E.P.C. rappelle enfin que Thierry Falconnet a souvent évoqué la volonté de consulter les habitants avant l’engagement de nouveaux projets le long de l’avenue Carraz, avec le souci de préserver les quartiers historiques et les zones pavillonnaires, considérés comme une composante importante de l’identité de Chenôve. C’est dans ce cadre que l’association souhaite l’organisation d’une rencontre ouverte aux habitants concernés par l’aménagement urbain.
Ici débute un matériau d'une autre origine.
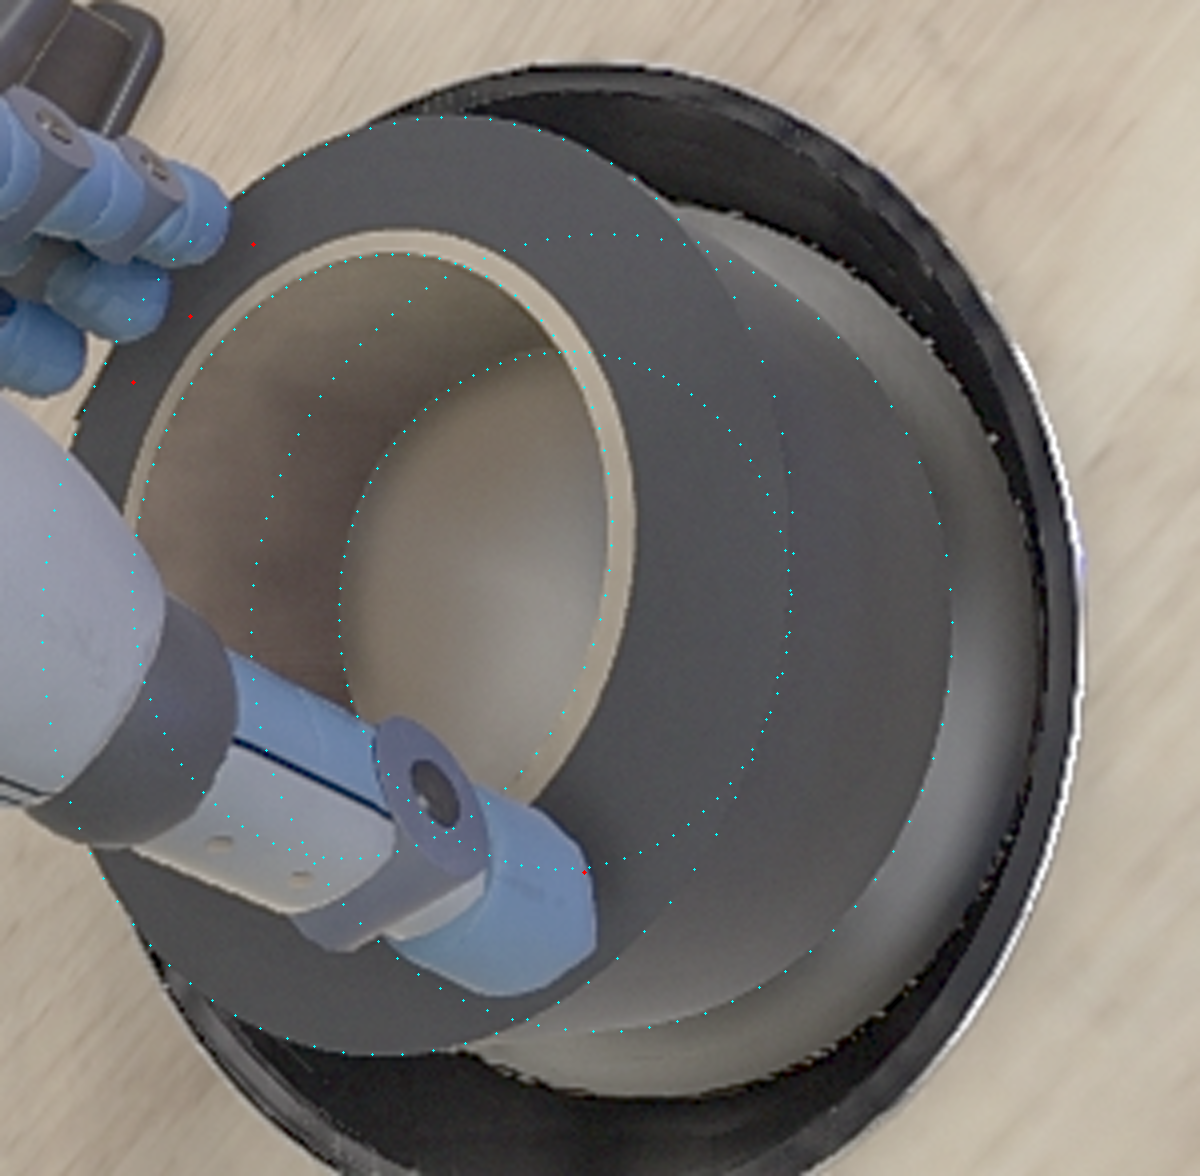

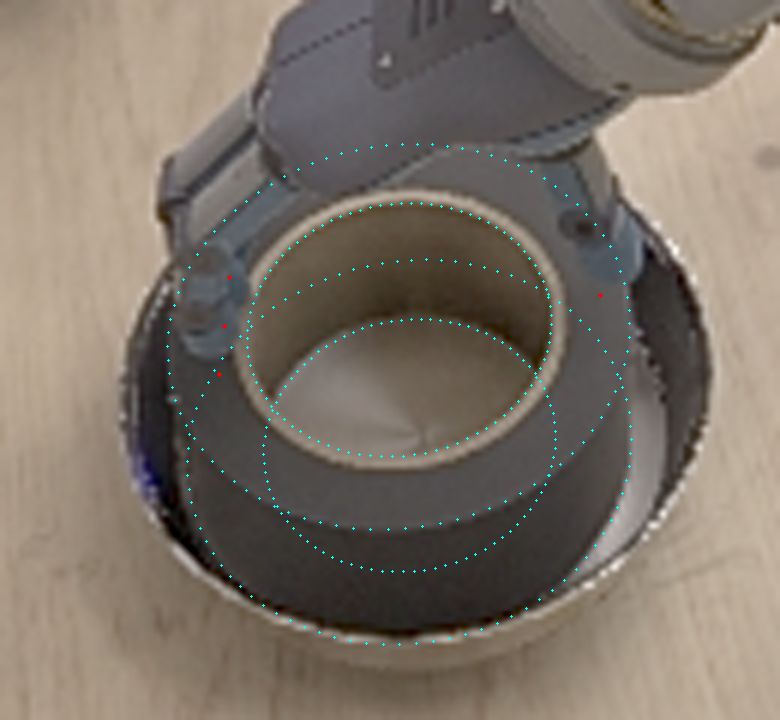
Pour les participants à la réunion, l’enjeu dépasse désormais le seul projet Nexity ou une opération ponctuelle rue Jules-Ferry. Il s’agit de savoir comment le sud de Chenôve et de Marsannay-la-Côte va évoluer dans les prochaines années. L’arrivée possible de plusieurs milliers de nouveaux habitants pourrait modifier en profondeur l’équilibre du secteur. Sans études d’impact compréhensibles, sans explications publiques et sans concertation réelle, le risque est de voir grandir un sentiment de dépossession parmi les riverains.
En demandant officiellement une rencontre au maire, l’association E.P.C. entend donc replacer les habitants au cœur du débat. Elle affirme qu’un développement harmonieux de la commune ne peut reposer uniquement sur la nécessité de construire, mais doit aussi tenir compte des attentes légitimes de ceux qui vivent déjà dans ces quartiers. Reste désormais à savoir quelle réponse la municipalité apportera à cette demande de dialogue.